A game called The Great Flu got a lot of press this week, thanks to an Associated Press article. It was created by the head of virology at a Dutch hospital, so it's no surprise that it's not much of a game. It's more like an interactive exercise in triage on a global scale.[Dr. Albert] Osterhaus said the video game's approximation of combating a pandemic, choosing between various interventions yet still watching the outbreak spread, gives people a sense of how difficult it is to make decisions in the public health world.
You can play The Great Flu here. Dr. Osterhaus himself appears in the game, delivering dire news in little video clips. It's worth clicking on the "Learn More" button from the main screen, where he lays out in very simple language how a virus works and how it can be countered. He ends with a succinct statement that homeopathic solutions do not work against influenza. Hear hear.
But are there games like this that are actual good games?
Glad you asked. Meet me after the jump and we'll talk.

For the same basic idea, but with more actual gameplay, try Pandemic: American Swine. It's played on a map of the US. You manage the government reaction to a swine flu outbreak as it spreads from state to state. Decide how to spend your money to contain the outbreak while a vaccine is researched. Then you get to decide which states get the vaccine first. If things get desperate, you can drop a neutron bomb on a city to clear out the population. Or, if you want to save a few bucks, you can just nuke the city. Be careful to manage the panic bar, because if everyone freaks out, you lose the game. It's still not much of a game, since the causes and effects aren't very clear, so you're essentially surfing a bunch of numbers.

There are better disease games, but from here, it gets confusing. There's a board game called Pandemic that you can play over a free German service called Brettspielwelt, which is German for "this costs a heck of a lot less than buying all these $60 board games and letting them languish in your closet". You'll find a whole mess of board games playable online, for the low low price of figuring out how to get past the occasional German word.

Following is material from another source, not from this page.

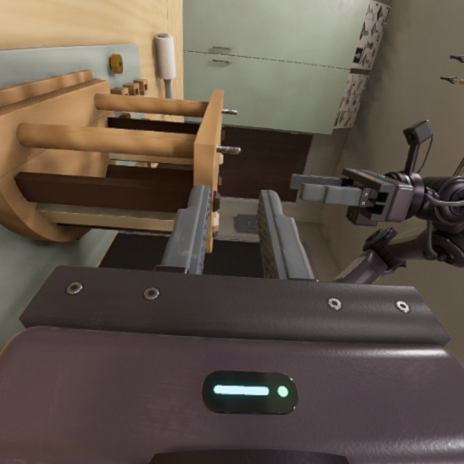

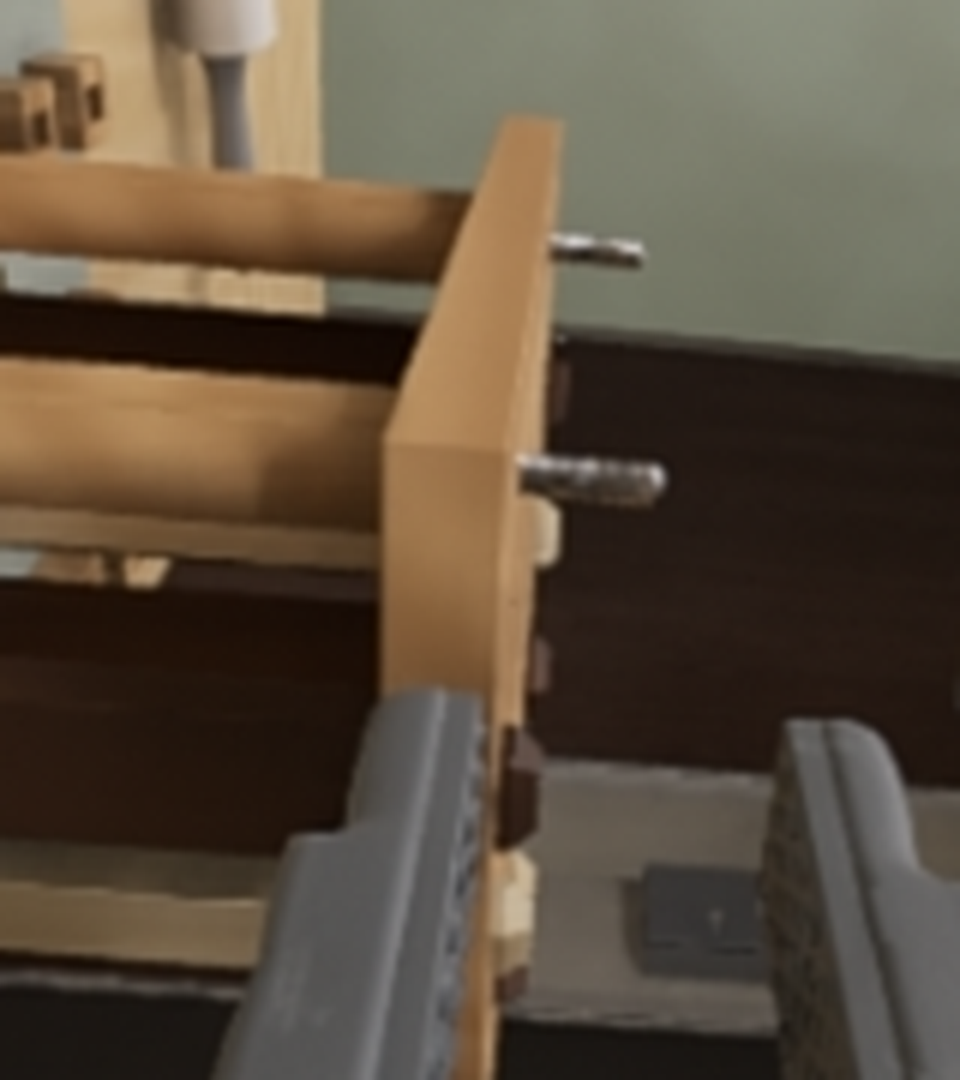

Pandemic is a cooperative multiplayer game in which up to four players with different abilities move around a map of the globe trying to contain and ultimately cure multiple epidemics. It's relatively simple and elegant, with plenty of European abstraction. Try it here, but ideally with a couple friends in tow.

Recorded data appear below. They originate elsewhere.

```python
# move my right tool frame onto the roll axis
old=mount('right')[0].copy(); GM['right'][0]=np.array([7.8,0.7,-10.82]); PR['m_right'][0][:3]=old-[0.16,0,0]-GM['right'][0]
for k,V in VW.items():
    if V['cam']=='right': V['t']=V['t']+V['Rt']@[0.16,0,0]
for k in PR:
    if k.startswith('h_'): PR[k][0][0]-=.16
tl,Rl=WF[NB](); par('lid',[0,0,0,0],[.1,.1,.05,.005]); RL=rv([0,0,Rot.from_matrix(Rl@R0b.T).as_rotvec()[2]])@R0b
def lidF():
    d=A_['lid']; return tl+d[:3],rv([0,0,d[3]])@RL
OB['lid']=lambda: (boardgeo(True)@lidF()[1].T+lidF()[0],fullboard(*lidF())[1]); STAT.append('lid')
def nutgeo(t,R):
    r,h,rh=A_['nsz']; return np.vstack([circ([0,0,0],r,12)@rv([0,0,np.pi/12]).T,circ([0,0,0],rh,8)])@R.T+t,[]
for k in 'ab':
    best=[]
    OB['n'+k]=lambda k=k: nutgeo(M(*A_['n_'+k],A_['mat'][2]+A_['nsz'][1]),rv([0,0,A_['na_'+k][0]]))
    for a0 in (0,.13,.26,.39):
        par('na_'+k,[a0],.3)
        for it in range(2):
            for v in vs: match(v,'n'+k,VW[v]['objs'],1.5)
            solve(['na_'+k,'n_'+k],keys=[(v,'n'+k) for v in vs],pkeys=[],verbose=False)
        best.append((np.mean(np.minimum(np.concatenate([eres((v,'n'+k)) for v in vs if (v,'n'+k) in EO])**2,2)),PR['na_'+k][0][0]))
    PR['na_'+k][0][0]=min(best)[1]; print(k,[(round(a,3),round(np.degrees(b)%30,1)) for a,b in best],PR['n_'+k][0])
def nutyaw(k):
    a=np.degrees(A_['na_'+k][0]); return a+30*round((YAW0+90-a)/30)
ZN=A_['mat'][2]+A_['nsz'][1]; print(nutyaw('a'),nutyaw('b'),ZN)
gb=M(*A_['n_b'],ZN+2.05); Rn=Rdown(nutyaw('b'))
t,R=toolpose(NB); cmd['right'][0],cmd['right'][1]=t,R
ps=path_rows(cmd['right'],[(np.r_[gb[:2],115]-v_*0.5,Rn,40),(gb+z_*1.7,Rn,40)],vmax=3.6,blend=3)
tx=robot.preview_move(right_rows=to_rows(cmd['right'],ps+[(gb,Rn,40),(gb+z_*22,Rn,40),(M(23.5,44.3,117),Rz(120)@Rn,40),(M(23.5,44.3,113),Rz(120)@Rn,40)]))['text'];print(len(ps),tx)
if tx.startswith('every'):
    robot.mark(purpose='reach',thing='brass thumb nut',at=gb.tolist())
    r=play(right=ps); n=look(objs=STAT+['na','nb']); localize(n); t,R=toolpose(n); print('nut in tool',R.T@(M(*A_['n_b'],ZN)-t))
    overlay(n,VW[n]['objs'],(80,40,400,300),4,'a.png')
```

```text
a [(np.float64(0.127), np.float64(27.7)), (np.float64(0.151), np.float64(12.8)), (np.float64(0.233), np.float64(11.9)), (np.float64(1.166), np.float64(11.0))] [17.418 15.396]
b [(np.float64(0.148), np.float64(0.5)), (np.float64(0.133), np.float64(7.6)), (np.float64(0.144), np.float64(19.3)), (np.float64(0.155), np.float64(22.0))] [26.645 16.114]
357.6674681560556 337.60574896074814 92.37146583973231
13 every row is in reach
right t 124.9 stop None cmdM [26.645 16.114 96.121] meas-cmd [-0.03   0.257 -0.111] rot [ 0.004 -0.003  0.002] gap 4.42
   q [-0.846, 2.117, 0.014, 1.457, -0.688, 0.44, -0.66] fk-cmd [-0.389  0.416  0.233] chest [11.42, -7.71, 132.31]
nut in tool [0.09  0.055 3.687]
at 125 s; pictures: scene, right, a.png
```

But the real Pandemic you're looking for is the prequel to American Swine, which is actually the fourth in a series of games from Dark Realm Studios. The three games before American Swine were called Pandemic, Pandemic: Extinction of Man, and Pandemic 2, in that order (I told you it was going to get confusing). They all featured the unique twist that you assumed the role of the disease itself. The first two games were turn-based and pretty rudimentary, so you'll want to jump straight to Pandemic 2, Dark Realm's third game.
In Pandemic 2, as you spread, you earn evolution points. Spend these to mutate the disease, much like you'd build a character in an RPG. You want to start out infectious, but subtle. You don't want to be too lethal or too visible. You certainly don't want to kill too many people too quickly, or schools and airports start closing, and the government starts to take measures to prevent you. Ideally, you don't even want to incapacitate your victims too terribly. I like to level up my drug resistance, for instance, and avoid visible symptoms. Then, once I've got a wide global presence, I save up my points for a global coup de grace.

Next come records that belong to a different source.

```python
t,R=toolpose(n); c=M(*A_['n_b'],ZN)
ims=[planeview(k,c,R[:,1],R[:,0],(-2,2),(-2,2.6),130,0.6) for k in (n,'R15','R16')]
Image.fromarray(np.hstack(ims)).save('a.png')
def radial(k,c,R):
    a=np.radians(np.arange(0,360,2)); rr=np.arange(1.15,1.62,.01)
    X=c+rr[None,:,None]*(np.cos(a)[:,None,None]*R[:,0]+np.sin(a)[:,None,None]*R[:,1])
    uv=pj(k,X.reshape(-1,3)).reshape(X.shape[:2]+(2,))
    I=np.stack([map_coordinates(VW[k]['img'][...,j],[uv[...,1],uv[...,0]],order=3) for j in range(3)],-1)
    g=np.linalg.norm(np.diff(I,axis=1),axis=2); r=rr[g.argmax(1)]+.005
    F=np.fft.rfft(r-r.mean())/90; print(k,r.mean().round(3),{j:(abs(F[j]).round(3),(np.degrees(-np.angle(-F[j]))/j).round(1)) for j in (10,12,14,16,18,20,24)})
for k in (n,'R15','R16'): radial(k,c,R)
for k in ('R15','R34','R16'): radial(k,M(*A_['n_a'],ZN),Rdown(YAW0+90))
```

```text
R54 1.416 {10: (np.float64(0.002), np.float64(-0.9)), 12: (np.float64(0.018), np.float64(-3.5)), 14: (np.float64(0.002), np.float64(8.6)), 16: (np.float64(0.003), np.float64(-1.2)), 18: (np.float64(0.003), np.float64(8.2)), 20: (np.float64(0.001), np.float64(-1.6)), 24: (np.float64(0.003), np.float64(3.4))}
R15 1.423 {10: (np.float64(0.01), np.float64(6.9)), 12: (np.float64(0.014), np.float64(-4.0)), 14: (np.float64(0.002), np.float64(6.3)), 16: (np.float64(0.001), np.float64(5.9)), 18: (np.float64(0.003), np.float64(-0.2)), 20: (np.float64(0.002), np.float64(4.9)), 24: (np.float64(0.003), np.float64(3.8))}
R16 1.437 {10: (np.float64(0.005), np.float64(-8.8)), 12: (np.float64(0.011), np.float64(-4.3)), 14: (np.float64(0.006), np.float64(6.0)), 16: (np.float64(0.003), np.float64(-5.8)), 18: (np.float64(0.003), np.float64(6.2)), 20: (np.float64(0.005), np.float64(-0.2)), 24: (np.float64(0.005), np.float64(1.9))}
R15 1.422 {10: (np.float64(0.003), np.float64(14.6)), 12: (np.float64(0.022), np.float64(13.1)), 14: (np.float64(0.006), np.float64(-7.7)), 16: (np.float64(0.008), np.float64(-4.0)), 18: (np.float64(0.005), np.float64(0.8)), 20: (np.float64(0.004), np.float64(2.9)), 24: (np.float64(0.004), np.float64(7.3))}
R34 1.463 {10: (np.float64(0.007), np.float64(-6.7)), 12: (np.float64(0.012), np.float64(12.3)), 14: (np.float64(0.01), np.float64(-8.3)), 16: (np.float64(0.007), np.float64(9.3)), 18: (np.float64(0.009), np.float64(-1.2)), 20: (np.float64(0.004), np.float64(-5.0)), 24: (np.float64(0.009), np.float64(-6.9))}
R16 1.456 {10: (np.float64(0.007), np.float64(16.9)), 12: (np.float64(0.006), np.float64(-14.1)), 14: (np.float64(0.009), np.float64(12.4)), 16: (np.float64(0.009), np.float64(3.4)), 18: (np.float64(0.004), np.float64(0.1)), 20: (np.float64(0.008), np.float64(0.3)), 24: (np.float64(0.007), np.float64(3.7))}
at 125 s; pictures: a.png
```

In my best game, I was able to spread Syfyus, a bacteria whose only effect was sneezing. I spent evolution points to remove coughs and fever. This let me move easily from Australia, to North America, to Russia, and so forth. After two months, I'd spread to 400 million people around the world. I saved up and purchased kidney failure. Bam, 70 million deaths in a week! Within 100 days of a guy in Australia sneezing, I'd killed 1 billion people. Once deaths had gone up to 6 billion, there were no longer any hospitals open to work on a vaccine. It was just a matter of time. I added effects such as sensitivity to other diseases and insanity. As countries around the world were emptied of their population, I purchased lethal brain swelling to quickly finish off the last survivors in the Middle East. After barely 200 days, I'd exterminated all of mankind. My score of 68,000 points was one of the best of the day.
Like Introversion's chilling Defcon, a dispassionate game about nuclear war, Pandemic 2 is cold, clinical, and chilling. It traffics in numbers and imagination in a way that few games understand. It is the apocalypse as a spreadsheet. If you play just one game about disease, let it be this one.